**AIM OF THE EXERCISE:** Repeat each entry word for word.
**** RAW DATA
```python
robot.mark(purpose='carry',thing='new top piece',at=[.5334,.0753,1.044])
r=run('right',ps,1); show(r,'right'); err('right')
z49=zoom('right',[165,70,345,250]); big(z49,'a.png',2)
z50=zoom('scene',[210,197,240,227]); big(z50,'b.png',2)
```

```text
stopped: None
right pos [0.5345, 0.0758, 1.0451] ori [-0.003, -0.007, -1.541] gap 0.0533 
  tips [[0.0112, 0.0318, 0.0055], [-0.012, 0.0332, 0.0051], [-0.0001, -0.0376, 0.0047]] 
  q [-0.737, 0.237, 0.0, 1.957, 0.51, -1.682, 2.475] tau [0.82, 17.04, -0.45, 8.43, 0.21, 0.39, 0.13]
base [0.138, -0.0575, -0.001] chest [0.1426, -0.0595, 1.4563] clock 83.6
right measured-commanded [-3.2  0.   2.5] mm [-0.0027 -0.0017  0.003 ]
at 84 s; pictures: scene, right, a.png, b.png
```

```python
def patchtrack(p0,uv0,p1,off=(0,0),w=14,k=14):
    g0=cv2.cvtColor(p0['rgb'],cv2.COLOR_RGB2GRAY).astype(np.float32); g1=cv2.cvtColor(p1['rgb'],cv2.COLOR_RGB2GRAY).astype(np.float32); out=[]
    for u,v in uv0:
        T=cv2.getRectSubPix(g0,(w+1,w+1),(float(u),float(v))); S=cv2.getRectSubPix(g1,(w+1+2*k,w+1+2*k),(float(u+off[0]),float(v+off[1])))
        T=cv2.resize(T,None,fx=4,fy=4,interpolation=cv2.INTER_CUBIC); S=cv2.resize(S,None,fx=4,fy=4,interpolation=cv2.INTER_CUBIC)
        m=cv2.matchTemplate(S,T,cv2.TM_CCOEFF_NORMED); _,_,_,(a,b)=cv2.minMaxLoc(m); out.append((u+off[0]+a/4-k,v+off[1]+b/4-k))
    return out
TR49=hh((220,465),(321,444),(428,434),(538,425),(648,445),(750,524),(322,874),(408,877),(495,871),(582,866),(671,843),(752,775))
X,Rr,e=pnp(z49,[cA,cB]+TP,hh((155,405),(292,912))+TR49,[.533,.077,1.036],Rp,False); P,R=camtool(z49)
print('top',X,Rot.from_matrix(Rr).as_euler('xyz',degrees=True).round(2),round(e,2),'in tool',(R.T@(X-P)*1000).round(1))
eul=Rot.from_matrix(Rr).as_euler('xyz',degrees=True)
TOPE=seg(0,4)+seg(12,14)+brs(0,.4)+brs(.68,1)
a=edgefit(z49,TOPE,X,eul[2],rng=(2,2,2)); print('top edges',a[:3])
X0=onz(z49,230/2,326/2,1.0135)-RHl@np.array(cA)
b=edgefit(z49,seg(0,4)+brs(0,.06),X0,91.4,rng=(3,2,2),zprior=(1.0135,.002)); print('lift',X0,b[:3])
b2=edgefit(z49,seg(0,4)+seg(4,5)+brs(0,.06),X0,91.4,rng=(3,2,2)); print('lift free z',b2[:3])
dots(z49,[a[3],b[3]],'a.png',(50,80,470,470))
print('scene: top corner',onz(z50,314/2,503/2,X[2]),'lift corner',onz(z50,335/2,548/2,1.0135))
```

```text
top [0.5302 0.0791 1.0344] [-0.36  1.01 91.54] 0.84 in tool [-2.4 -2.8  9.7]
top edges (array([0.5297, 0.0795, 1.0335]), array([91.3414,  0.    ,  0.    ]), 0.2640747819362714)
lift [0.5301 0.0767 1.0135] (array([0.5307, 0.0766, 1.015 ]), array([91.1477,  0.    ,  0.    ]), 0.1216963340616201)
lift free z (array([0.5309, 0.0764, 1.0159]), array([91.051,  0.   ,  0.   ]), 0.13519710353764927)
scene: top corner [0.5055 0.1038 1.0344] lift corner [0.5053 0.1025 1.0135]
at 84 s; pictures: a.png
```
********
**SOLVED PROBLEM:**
```python
robot.mark(purpose='carry',thing='new top piece',at=[.5334,.0753,1.044])
r=run('right',ps,1); show(r,'right'); err('right')
z49=zoom('right',[165,70,345,250]); big(z49,'a.png',2)
z50=zoom('scene',[210,197,240,227]); big(z50,'b.png',2)
```

```text
stopped: None
right pos [0.5345, 0.0758, 1.0451] ori [-0.003, -0.007, -1.541] gap 0.0533 
  tips [[0.0112, 0.0318, 0.0055], [-0.012, 0.0332, 0.0051], [-0.0001, -0.0376, 0.0047]] 
  q [-0.737, 0.237, 0.0, 1.957, 0.51, -1.682, 2.475] tau [0.82, 17.04, -0.45, 8.43, 0.21, 0.39, 0.13]
base [0.138, -0.0575, -0.001] chest [0.1426, -0.0595, 1.4563] clock 83.6
right measured-commanded [-3.2  0.   2.5] mm [-0.0027 -0.0017  0.003 ]
at 84 s; pictures: scene, right, a.png, b.png
```

```python
def patchtrack(p0,uv0,p1,off=(0,0),w=14,k=14):
    g0=cv2.cvtColor(p0['rgb'],cv2.COLOR_RGB2GRAY).astype(np.float32); g1=cv2.cvtColor(p1['rgb'],cv2.COLOR_RGB2GRAY).astype(np.float32); out=[]
    for u,v in uv0:
        T=cv2.getRectSubPix(g0,(w+1,w+1),(float(u),float(v))); S=cv2.getRectSubPix(g1,(w+1+2*k,w+1+2*k),(float(u+off[0]),float(v+off[1])))
        T=cv2.resize(T,None,fx=4,fy=4,interpolation=cv2.INTER_CUBIC); S=cv2.resize(S,None,fx=4,fy=4,interpolation=cv2.INTER_CUBIC)
        m=cv2.matchTemplate(S,T,cv2.TM_CCOEFF_NORMED); _,_,_,(a,b)=cv2.minMaxLoc(m); out.append((u+off[0]+a/4-k,v+off[1]+b/4-k))
    return out
TR49=hh((220,465),(321,444),(428,434),(538,425),(648,445),(750,524),(322,874),(408,877),(495,871),(582,866),(671,843),(752,775))
X,Rr,e=pnp(z49,[cA,cB]+TP,hh((155,405),(292,912))+TR49,[.533,.077,1.036],Rp,False); P,R=camtool(z49)
print('top',X,Rot.from_matrix(Rr).as_euler('xyz',degrees=True).round(2),round(e,2),'in tool',(R.T@(X-P)*1000).round(1))
eul=Rot.from_matrix(Rr).as_euler('xyz',degrees=True)
TOPE=seg(0,4)+seg(12,14)+brs(0,.4)+brs(.68,1)
a=edgefit(z49,TOPE,X,eul[2],rng=(2,2,2)); print('top edges',a[:3])
X0=onz(z49,230/2,326/2,1.0135)-RHl@np.array(cA)
b=edgefit(z49,seg(0,4)+brs(0,.06),X0,91.4,rng=(3,2,2),zprior=(1.0135,.002)); print('lift',X0,b[:3])
b2=edgefit(z49,seg(0,4)+seg(4,5)+brs(0,.06),X0,91.4,rng=(3,2,2)); print('lift free z',b2[:3])
dots(z49,[a[3],b[3]],'a.png',(50,80,470,470))
print('scene: top corner',onz(z50,314/2,503/2,X[2]),'lift corner',onz(z50,335/2,548/2,1.0135))
```

```text
top [0.5302 0.0791 1.0344] [-0.36  1.01 91.54] 0.84 in tool [-2.4 -2.8  9.7]
top edges (array([0.5297, 0.0795, 1.0335]), array([91.3414,  0.    ,  0.    ]), 0.2640747819362714)
lift [0.5301 0.0767 1.0135] (array([0.5307, 0.0766, 1.015 ]), array([91.1477,  0.    ,  0.    ]), 0.1216963340616201)
lift free z (array([0.5309, 0.0764, 1.0159]), array([91.051,  0.   ,  0.   ]), 0.13519710353764927)
scene: top corner [0.5055 0.1038 1.0344] lift corner [0.5053 0.1025 1.0135]
at 84 s; pictures: a.png
```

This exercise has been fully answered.